The original Yankee Stadium closed at the end of the 2008 season and was demolished between 2010 and 2011. The 8-acre site is now Heritage Field, a public park. The new Yankee Stadium stands across 161st Street.
Read the full Old Yankee Stadium architecture guide
The threshold to the House That Ruth Built, distilled into form
The frieze was the architecture. The entrance was the place. For 85 years, every Yankees supporter who attended a game at the original stadium crossed this threshold — past the spread-eagle roundels that flanked the gates, beneath the blue YANKEE STADIUM lettering and the banner that counted the World Championships, in some eras under the famous DiMaggio quotation: "I want to thank the Good Lord for making me a Yankee."
This architectural model focuses on the elements that define the main entrance:
- the rhythm of vertical openings across the white-painted concrete exterior, giving the façade its strong horizontal character
- the gates themselves, with their ironwork and signage — the actual threshold between the street and the stadium
- the lettering and banner detailing that identified the building from East 161st Street
- the proportions of the entrance composition, designed to handle the movement of 60,000 spectators a game without losing its sense of architectural occasion
Reduced to object form, these elements allow the character of the building's public face — the moment of arrival at the House That Ruth Built — to be understood directly.

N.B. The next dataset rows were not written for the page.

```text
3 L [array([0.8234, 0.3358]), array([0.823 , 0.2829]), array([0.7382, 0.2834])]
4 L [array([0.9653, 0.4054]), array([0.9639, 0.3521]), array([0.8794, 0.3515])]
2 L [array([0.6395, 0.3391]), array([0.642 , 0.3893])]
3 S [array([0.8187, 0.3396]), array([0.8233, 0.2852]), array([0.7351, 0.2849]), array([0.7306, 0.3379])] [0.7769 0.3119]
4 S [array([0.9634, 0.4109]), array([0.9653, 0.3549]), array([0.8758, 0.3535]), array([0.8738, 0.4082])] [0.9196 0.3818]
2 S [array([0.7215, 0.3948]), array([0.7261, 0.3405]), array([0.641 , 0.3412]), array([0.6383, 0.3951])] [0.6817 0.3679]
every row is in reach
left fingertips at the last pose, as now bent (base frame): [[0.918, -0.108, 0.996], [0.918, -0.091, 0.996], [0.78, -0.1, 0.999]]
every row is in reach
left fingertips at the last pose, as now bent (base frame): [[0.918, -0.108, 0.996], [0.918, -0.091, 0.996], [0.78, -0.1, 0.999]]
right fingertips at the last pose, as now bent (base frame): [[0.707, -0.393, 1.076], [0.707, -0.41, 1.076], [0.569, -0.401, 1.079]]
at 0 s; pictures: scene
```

Why the main entrance works as an architectural model
The composition translates well into object form because its design is governed by:
- the regular rhythm of vertical openings across the wall, which reads clearly at any scale
- the strong horizontal emphasis of the white-painted concrete surface, giving the object a solidity and presence that suits a desk or shelf
- the gates as the focal point — the actual threshold, where ornament and ironwork concentrate
- the absence of decorative excess — Yankee Stadium's exterior was famously restrained, the dignity coming from proportion rather than elaboration, and that quality survives reduction to object scale intact
At model scale, the main entrance reads as what it was: the threshold to the most consequential building in American sport, designed with the air of dignity that Ruppert and Huston demanded from Osborn Engineering and delivered for the next 85 years.
Rather than functioning as a literal miniature, this object captures the architectural character of the original Yankee Stadium's main entrance.
Craft, materials, and finish
Each Old Yankee Stadium object is crafted with particular attention to the rhythm of the vertical openings across the white-painted concrete surface and to the gates themselves. The finish is pale — close to the white-painted concrete the stadium acquired in the 1966–67 offseason and retained for the remainder of its life — allowing a raking light to bring out the depth of the openings and the texture of the wall surface.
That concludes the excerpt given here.